With both partners working in their area of strength, Bosch said, “I think we’re going to see, while we had a little dropoff the last couple of years here with COVID, I think with this resurgence we’re just going to pick it up and we’re going to move forward and it’s going to grow and we’re going to have a bigger and bigger impact.”

The Lilly Center – which is celebrating its 15th anniversary – had four different education booths set up during the festival.

“Our mission is making our lakes and streams here in Kosciusko County clean, healthy, safe and beautiful. That’s been our mission for as long as I can remember, and each one of our booths focuses on a different part of that mission,” Bosch said.

One booth focused on clean, another one on healthy, one on safety and the fourth focused on beautiful. Activities at each booth fit its mission theme.

“In addition to the education booths, we are also running eco tours out on Center Lake in partnership with their lake association and some of the residents that live around the lake,” Bosch said. “So, our research folks that are on our team at the Lilly Center are narrating those tours around the lake, talking about some of our research on the lake, some of the things that the lake association has done to improve the lake over the last several years.”

Lilly Center also will be offering eco tours this week on four Kosciusko County lakes.

Chapman Lake is Monday night, Lake Wawasee is Tuesday night, Winona Lake is Thursday night and Tippecanoe Lake is Friday night. Each of the tours is from 7 to 9 p.m.

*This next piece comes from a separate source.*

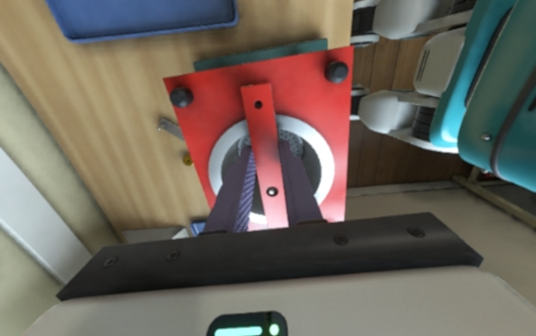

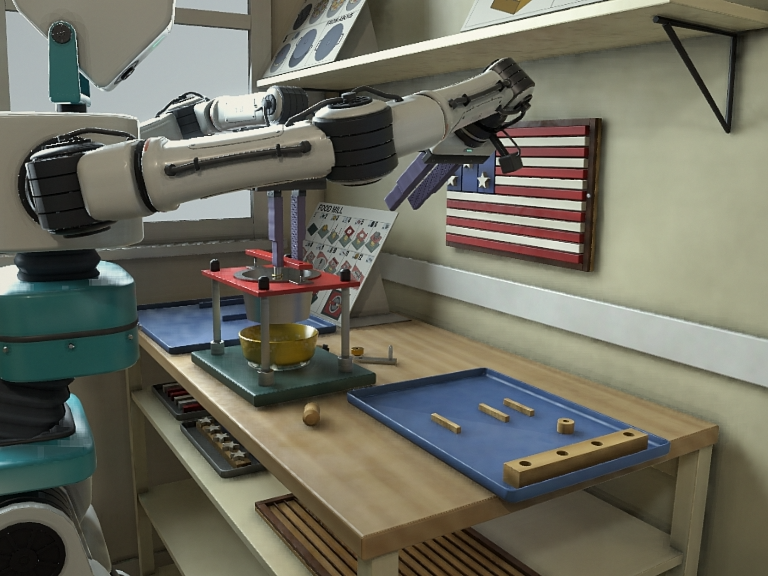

“Everybody comes on their own boat and they tune in to a radio station that me, as the narrator, am broadcasting from. So they can be safely on their boat, having their own food and drinks, friends and family, whatever they want on their boat, but they can tune in,” Bosch explained. “I’ve given everybody on those eco tours a cell phone number that they can then text questions during the eco tour then we can real-time answer those questions, or sometimes I’ll ask questions and people will text back in their answers.”

This year, because it’s the Lilly Center’s 15th anniversary, there’s a historian from each of the particular lakes that will be a part of the eco tours.

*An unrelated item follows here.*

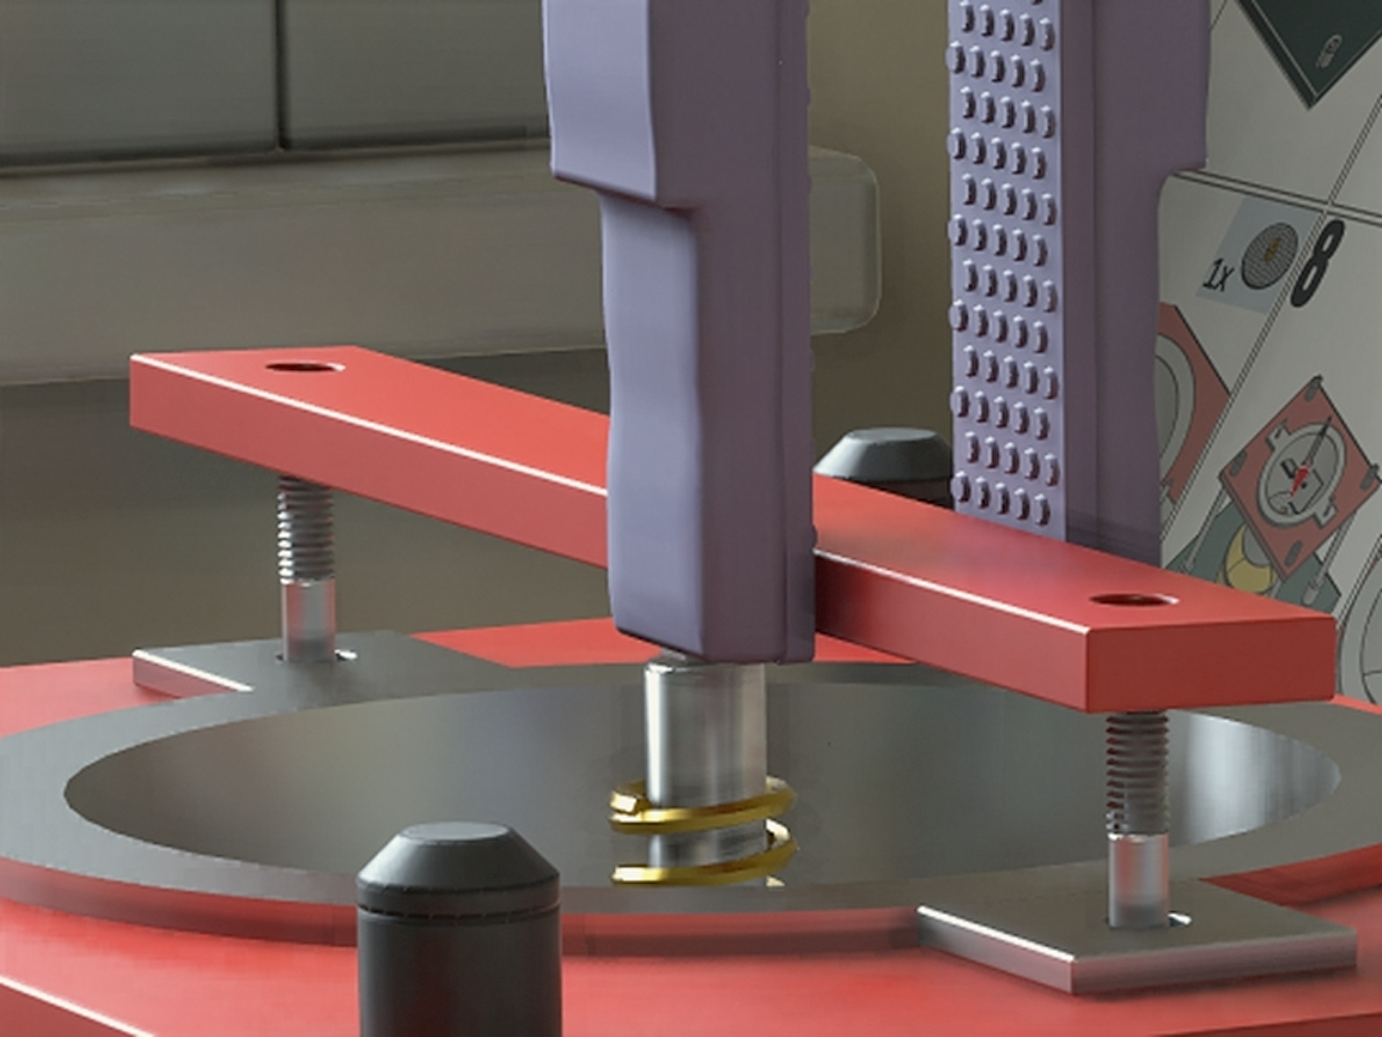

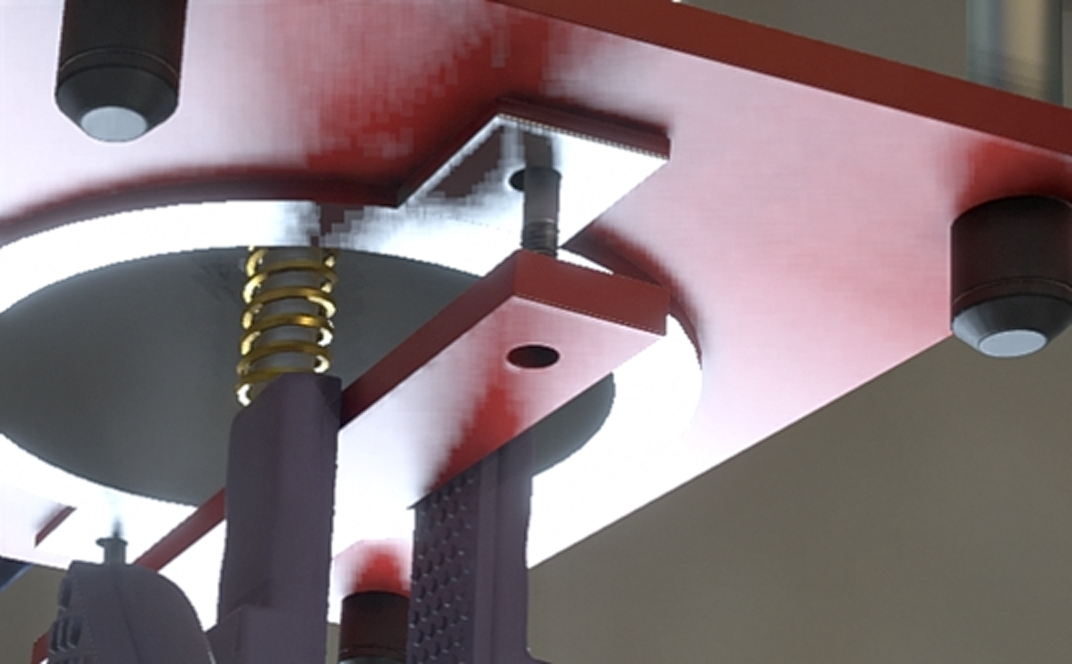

“I think that’s going to add another flavor of what did this lake used to be like, who were some of the residents around the lake, how did they used to interact with the lake, what’s changed. And when we merge that in with some of the research data that we’re collecting, it can tell a pretty interesting story,” Bosch said.

Many of the partners that the Lilly Center works closely with had booths at Saturday’s festival, including Acres Land Trust, KC Recycling Depot, Soil & Water Conservation District and the Indiana Department of Natural Resources.

“With Acres Land Trust, looking at land stewardship, how do we properly take care of the land. They’ll put land into conservation trusts or own the land themselves to protect it from potentially harmful uses in the future, which could negatively impact lakes and streams,” Bosch said. “KC Recycling Depot has a lot of different messages, talking about different toxic substances … how do we keep those things out of our lakes.”

He said the Soil & Water Conservation District works a lot with agricultural producers in the watershed/drainage areas around the lakes to implement better practices on their acres in order to have less nutrients and sediments run off into the lakes and streams.

The Indiana DNR is tasked with enforcing environmental rules that the state has, “so that goes a long ways as well to protect our water resources in the state,” he said.

From year one of the Lakes Festival, Bosch said the underlying goal always has been “education, changing behavior to again raise up that water literate generation of folks in our community. … But we always do it under the allure of the carnival atmosphere. You’ve got the inflatables, the spider jump, you’ve got the climbing wall, you’ve got the blues concerts …. we’ve had Lake City Skiers and we’ve got the Aqua Glide out there. So all of those things are meant to draw people in, but the purpose behind it is, ‘Let’s take better care of our lakes.”